Her mother’s brow lowered, the look she reserved for times when her students were being studiously oblivious.

“I mean hope,” she said. “I mean that something he had closed off in himself and given up on opened up without any conscious effort.”

Lily said, “Surely you must understand, Ma. Her connections scare me. They must scare you too.”

“Does Martha scare you herself?”

Lily looked up in surprise. “No, of course not. I like her.”

“That’s all that’s required of you,” her mother said. “That, and showing some faith in your brother’s ability to make his own decisions. Now, I want to fetch the drawings you made in Paris and Geneva and those northern Italian villages. I think they will provide some more insight into this issue of multiple vanishing points.”
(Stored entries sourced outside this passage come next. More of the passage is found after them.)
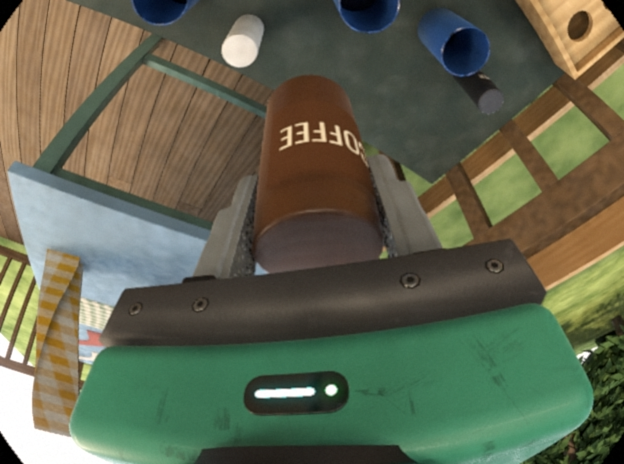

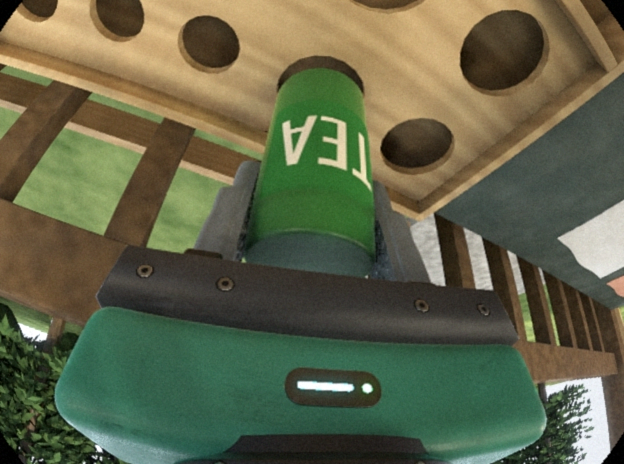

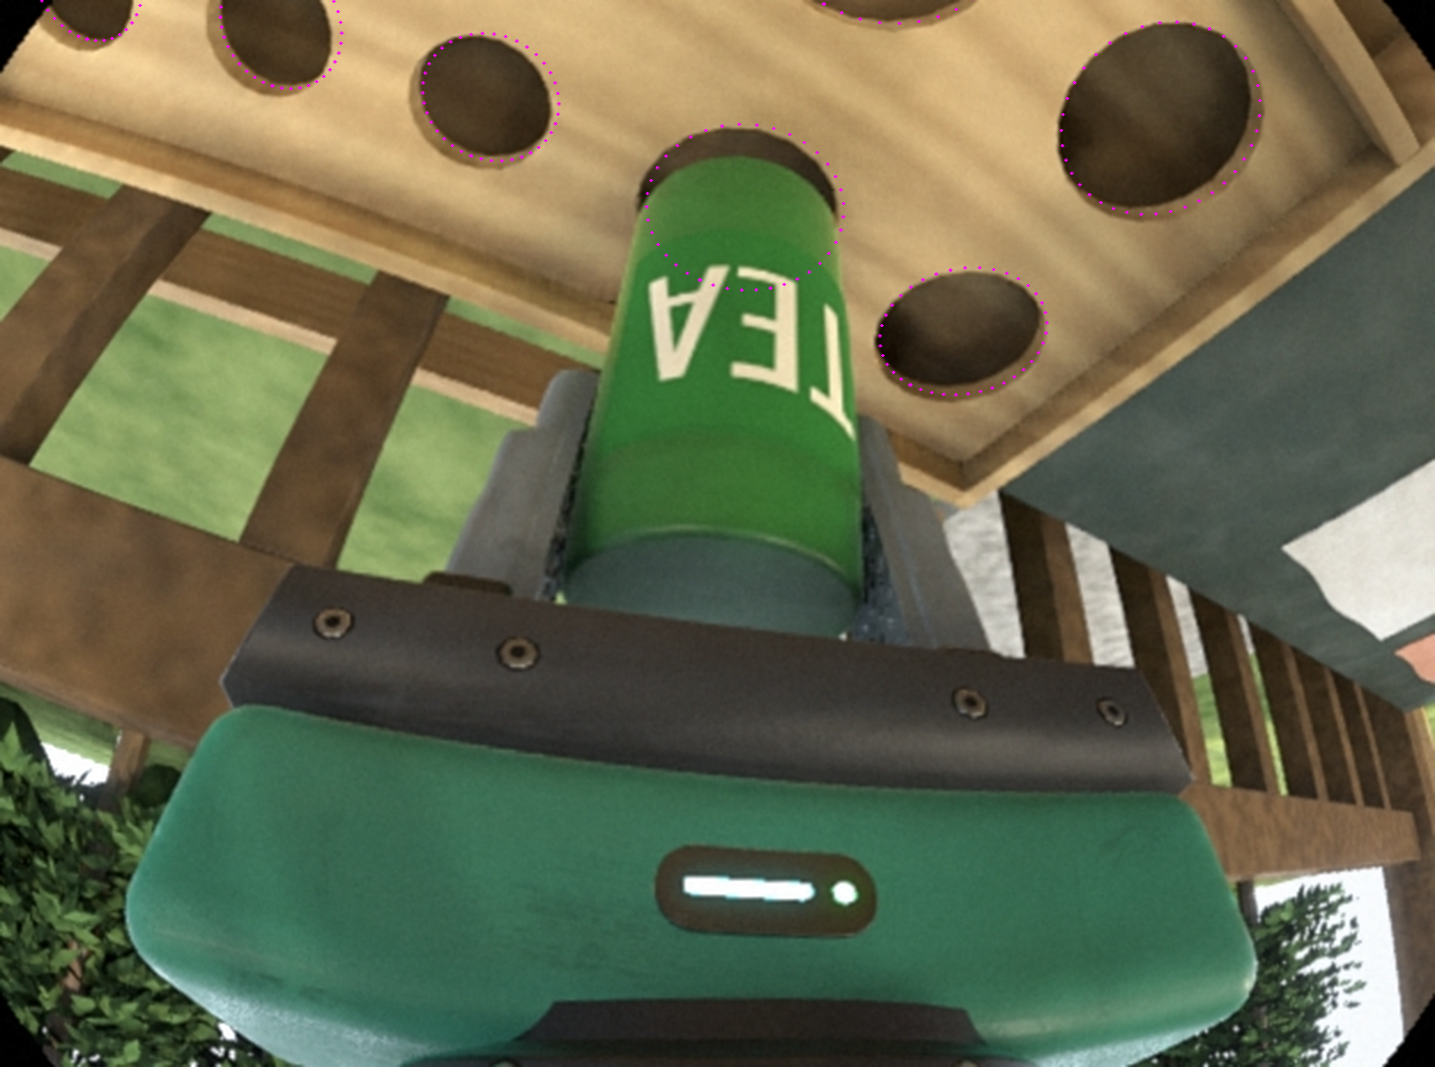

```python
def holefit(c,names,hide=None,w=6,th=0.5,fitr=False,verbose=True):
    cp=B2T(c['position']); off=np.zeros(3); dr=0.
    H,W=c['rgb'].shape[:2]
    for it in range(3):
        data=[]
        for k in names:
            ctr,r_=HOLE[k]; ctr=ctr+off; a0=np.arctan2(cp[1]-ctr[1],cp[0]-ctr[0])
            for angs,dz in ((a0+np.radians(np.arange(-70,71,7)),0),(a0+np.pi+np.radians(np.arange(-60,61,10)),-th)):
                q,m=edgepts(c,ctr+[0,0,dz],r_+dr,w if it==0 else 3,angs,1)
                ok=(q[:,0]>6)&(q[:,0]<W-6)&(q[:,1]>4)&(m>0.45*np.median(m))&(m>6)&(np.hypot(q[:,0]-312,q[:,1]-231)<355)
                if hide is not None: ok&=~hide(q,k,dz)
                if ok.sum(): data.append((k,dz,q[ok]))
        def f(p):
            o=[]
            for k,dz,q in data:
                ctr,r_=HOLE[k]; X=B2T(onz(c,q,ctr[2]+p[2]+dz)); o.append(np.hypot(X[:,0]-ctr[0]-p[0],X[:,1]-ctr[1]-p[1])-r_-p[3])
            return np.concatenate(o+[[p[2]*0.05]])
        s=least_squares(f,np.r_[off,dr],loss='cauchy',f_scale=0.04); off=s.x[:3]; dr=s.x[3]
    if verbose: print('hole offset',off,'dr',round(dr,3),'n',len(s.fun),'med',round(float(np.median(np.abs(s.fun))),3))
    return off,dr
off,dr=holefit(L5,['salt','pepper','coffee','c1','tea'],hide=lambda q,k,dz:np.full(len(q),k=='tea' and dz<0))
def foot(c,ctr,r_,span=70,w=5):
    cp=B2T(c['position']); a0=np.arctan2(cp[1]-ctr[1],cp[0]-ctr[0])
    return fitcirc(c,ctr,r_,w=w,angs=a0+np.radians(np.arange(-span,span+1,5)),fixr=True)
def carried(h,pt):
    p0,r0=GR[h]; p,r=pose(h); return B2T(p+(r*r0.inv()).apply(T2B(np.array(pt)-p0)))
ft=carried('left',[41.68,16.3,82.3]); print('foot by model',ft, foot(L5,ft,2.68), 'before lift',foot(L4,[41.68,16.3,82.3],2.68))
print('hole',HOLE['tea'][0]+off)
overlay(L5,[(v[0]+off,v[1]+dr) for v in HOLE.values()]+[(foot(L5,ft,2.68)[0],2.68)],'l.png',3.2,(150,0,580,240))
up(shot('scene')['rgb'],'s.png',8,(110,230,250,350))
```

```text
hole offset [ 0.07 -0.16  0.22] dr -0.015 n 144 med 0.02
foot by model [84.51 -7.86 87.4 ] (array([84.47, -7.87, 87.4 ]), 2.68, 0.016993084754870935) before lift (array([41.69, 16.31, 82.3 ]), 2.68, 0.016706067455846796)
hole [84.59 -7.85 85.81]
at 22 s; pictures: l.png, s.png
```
The folder she got out of the desk was full of sketches that Lily barely remembered doing. Many of them from the first few years in Europe when they stayed no more than a month in any one place. Bruges, Paris, Lyon, villages along the Rhine, and then the mountains in Switzerland. The long journey from Lake Constance to the sea coast and into Italy, where villages had been carved, so it seemed, out of the rock face and clung there stubbornly. Vineyards in the fall. The mountains that ran down Italy like a spine, the valleys that echoed with the bells of grazing sheep. Florence and Umbria, circling around Rome to visit ruins at Pompeii, and into the villages perched high enough to look out over the Middle Sea, the whole world a gauzy, hazy blue. The village called Porcile where they had stayed for weeks in a house built of stone, rented from the mayor, who was also the owner of all the orchards, a man who desperately wanted to discuss politics though he had little English, and their Italian wasn’t equal to the task. How cool it was in the dim rooms at the height of the day, and how in the evening the air was ripe with the smell of olives crushed underfoot and sun hot on tile roofs. And then finally Rome. The shock of it. The thrill of standing before the Coliseum. The little house with its gardens and grape arbor and the bed where she had conceived and lost and lost again.